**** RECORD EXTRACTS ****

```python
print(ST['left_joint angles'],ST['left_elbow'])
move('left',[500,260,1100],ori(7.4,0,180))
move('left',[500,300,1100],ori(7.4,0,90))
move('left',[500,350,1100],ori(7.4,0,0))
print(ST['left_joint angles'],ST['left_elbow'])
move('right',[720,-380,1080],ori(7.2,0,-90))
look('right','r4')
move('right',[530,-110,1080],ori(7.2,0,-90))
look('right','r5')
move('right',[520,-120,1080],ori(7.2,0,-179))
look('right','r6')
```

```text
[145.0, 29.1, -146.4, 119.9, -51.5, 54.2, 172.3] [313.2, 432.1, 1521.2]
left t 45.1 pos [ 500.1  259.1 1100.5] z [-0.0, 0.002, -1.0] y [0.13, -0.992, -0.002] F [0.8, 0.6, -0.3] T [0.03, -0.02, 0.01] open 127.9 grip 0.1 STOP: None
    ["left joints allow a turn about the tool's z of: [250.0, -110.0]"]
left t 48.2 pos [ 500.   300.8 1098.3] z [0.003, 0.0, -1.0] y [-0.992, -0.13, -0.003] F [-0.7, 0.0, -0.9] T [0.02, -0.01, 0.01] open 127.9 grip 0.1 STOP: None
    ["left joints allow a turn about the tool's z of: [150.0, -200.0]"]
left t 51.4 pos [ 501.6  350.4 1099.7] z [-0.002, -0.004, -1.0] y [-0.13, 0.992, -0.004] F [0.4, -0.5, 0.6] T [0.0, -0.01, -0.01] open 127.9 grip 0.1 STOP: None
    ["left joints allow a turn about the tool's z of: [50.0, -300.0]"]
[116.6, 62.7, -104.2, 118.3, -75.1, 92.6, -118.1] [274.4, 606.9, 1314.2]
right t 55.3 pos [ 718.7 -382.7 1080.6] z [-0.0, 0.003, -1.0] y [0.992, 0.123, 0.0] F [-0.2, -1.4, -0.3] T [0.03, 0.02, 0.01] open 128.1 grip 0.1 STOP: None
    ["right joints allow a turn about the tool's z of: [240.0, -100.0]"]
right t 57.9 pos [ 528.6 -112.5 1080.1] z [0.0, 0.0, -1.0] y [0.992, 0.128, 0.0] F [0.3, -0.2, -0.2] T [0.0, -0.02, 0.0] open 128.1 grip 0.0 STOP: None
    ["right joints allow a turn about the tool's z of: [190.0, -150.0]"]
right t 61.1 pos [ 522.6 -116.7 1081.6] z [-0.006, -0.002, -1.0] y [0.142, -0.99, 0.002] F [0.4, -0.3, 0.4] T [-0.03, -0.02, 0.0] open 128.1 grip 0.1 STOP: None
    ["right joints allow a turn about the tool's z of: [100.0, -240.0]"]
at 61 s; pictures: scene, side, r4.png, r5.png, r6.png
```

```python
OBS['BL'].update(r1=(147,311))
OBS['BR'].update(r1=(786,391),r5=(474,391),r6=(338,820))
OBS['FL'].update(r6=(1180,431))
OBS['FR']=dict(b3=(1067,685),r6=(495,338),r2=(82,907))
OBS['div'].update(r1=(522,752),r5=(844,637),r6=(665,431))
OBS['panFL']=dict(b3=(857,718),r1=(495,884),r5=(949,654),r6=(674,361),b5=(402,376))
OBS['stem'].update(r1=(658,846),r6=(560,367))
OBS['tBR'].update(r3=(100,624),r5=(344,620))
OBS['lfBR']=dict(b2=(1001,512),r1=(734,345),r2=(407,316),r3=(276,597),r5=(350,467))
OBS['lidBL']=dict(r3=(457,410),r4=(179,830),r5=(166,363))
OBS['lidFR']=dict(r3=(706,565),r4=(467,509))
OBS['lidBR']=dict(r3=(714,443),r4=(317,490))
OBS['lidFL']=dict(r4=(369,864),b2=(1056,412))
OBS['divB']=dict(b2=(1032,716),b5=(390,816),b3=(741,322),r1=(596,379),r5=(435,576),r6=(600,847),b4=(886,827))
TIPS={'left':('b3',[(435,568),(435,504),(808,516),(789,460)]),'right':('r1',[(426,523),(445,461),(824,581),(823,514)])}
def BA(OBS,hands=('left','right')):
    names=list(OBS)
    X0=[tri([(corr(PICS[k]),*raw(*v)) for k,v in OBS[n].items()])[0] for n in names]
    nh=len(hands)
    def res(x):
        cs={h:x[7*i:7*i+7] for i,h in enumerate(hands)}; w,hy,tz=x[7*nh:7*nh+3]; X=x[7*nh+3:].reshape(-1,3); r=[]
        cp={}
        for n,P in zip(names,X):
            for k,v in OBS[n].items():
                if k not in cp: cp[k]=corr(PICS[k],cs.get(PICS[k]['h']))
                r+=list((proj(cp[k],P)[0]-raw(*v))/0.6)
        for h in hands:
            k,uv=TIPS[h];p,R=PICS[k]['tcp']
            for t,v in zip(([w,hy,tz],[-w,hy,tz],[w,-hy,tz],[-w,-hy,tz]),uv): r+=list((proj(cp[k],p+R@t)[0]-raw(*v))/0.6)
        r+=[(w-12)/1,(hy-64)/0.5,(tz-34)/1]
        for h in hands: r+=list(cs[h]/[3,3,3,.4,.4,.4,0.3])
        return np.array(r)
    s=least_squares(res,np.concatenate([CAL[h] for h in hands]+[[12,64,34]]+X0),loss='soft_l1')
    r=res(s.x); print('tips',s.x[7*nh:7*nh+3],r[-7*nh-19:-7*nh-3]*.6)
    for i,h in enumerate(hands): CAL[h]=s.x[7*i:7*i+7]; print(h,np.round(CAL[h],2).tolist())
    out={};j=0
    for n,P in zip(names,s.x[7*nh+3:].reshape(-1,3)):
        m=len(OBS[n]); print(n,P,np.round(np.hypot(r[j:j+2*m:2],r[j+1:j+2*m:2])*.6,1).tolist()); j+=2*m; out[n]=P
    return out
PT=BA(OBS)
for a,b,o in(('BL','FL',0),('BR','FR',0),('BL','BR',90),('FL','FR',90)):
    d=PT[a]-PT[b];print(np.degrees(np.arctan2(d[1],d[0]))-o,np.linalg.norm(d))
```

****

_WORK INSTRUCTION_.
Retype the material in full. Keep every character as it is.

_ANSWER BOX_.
```python
print(ST['left_joint angles'],ST['left_elbow'])
move('left',[500,260,1100],ori(7.4,0,180))
move('left',[500,300,1100],ori(7.4,0,90))
move('left',[500,350,1100],ori(7.4,0,0))
print(ST['left_joint angles'],ST['left_elbow'])
move('right',[720,-380,1080],ori(7.2,0,-90))
look('right','r4')
move('right',[530,-110,1080],ori(7.2,0,-90))
look('right','r5')
move('right',[520,-120,1080],ori(7.2,0,-179))
look('right','r6')
```

```text
[145.0, 29.1, -146.4, 119.9, -51.5, 54.2, 172.3] [313.2, 432.1, 1521.2]
left t 45.1 pos [ 500.1  259.1 1100.5] z [-0.0, 0.002, -1.0] y [0.13, -0.992, -0.002] F [0.8, 0.6, -0.3] T [0.03, -0.02, 0.01] open 127.9 grip 0.1 STOP: None
    ["left joints allow a turn about the tool's z of: [250.0, -110.0]"]
left t 48.2 pos [ 500.   300.8 1098.3] z [0.003, 0.0, -1.0] y [-0.992, -0.13, -0.003] F [-0.7, 0.0, -0.9] T [0.02, -0.01, 0.01] open 127.9 grip 0.1 STOP: None
    ["left joints allow a turn about the tool's z of: [150.0, -200.0]"]
left t 51.4 pos [ 501.6  350.4 1099.7] z [-0.002, -0.004, -1.0] y [-0.13, 0.992, -0.004] F [0.4, -0.5, 0.6] T [0.0, -0.01, -0.01] open 127.9 grip 0.1 STOP: None
    ["left joints allow a turn about the tool's z of: [50.0, -300.0]"]
[116.6, 62.7, -104.2, 118.3, -75.1, 92.6, -118.1] [274.4, 606.9, 1314.2]
right t 55.3 pos [ 718.7 -382.7 1080.6] z [-0.0, 0.003, -1.0] y [0.992, 0.123, 0.0] F [-0.2, -1.4, -0.3] T [0.03, 0.02, 0.01] open 128.1 grip 0.1 STOP: None
    ["right joints allow a turn about the tool's z of: [240.0, -100.0]"]
right t 57.9 pos [ 528.6 -112.5 1080.1] z [0.0, 0.0, -1.0] y [0.992, 0.128, 0.0] F [0.3, -0.2, -0.2] T [0.0, -0.02, 0.0] open 128.1 grip 0.0 STOP: None
    ["right joints allow a turn about the tool's z of: [190.0, -150.0]"]
right t 61.1 pos [ 522.6 -116.7 1081.6] z [-0.006, -0.002, -1.0] y [0.142, -0.99, 0.002] F [0.4, -0.3, 0.4] T [-0.03, -0.02, 0.0] open 128.1 grip 0.1 STOP: None
    ["right joints allow a turn about the tool's z of: [100.0, -240.0]"]
at 61 s; pictures: scene, side, r4.png, r5.png, r6.png
```

```python
OBS['BL'].update(r1=(147,311))
OBS['BR'].update(r1=(786,391),r5=(474,391),r6=(338,820))
OBS['FL'].update(r6=(1180,431))
OBS['FR']=dict(b3=(1067,685),r6=(495,338),r2=(82,907))
OBS['div'].update(r1=(522,752),r5=(844,637),r6=(665,431))
OBS['panFL']=dict(b3=(857,718),r1=(495,884),r5=(949,654),r6=(674,361),b5=(402,376))
OBS['stem'].update(r1=(658,846),r6=(560,367))
OBS['tBR'].update(r3=(100,624),r5=(344,620))
OBS['lfBR']=dict(b2=(1001,512),r1=(734,345),r2=(407,316),r3=(276,597),r5=(350,467))
OBS['lidBL']=dict(r3=(457,410),r4=(179,830),r5=(166,363))
OBS['lidFR']=dict(r3=(706,565),r4=(467,509))
OBS['lidBR']=dict(r3=(714,443),r4=(317,490))
OBS['lidFL']=dict(r4=(369,864),b2=(1056,412))
OBS['divB']=dict(b2=(1032,716),b5=(390,816),b3=(741,322),r1=(596,379),r5=(435,576),r6=(600,847),b4=(886,827))
TIPS={'left':('b3',[(435,568),(435,504),(808,516),(789,460)]),'right':('r1',[(426,523),(445,461),(824,581),(823,514)])}
def BA(OBS,hands=('left','right')):
    names=list(OBS)
    X0=[tri([(corr(PICS[k]),*raw(*v)) for k,v in OBS[n].items()])[0] for n in names]
    nh=len(hands)
    def res(x):
        cs={h:x[7*i:7*i+7] for i,h in enumerate(hands)}; w,hy,tz=x[7*nh:7*nh+3]; X=x[7*nh+3:].reshape(-1,3); r=[]
        cp={}
        for n,P in zip(names,X):
            for k,v in OBS[n].items():
                if k not in cp: cp[k]=corr(PICS[k],cs.get(PICS[k]['h']))
                r+=list((proj(cp[k],P)[0]-raw(*v))/0.6)
        for h in hands:
            k,uv=TIPS[h];p,R=PICS[k]['tcp']
            for t,v in zip(([w,hy,tz],[-w,hy,tz],[w,-hy,tz],[-w,-hy,tz]),uv): r+=list((proj(cp[k],p+R@t)[0]-raw(*v))/0.6)
        r+=[(w-12)/1,(hy-64)/0.5,(tz-34)/1]
        for h in hands: r+=list(cs[h]/[3,3,3,.4,.4,.4,0.3])
        return np.array(r)
    s=least_squares(res,np.concatenate([CAL[h] for h in hands]+[[12,64,34]]+X0),loss='soft_l1')
    r=res(s.x); print('tips',s.x[7*nh:7*nh+3],r[-7*nh-19:-7*nh-3]*.6)
    for i,h in enumerate(hands): CAL[h]=s.x[7*i:7*i+7]; print(h,np.round(CAL[h],2).tolist())
    out={};j=0
    for n,P in zip(names,s.x[7*nh+3:].reshape(-1,3)):
        m=len(OBS[n]); print(n,P,np.round(np.hypot(r[j:j+2*m:2],r[j+1:j+2*m:2])*.6,1).tolist()); j+=2*m; out[n]=P
    return out
PT=BA(OBS)
for a,b,o in(('BL','FL',0),('BR','FR',0),('BL','BR',90),('FL','FR',90)):
    d=PT[a]-PT[b];print(np.degrees(np.arctan2(d[1],d[0]))-o,np.linalg.norm(d))
```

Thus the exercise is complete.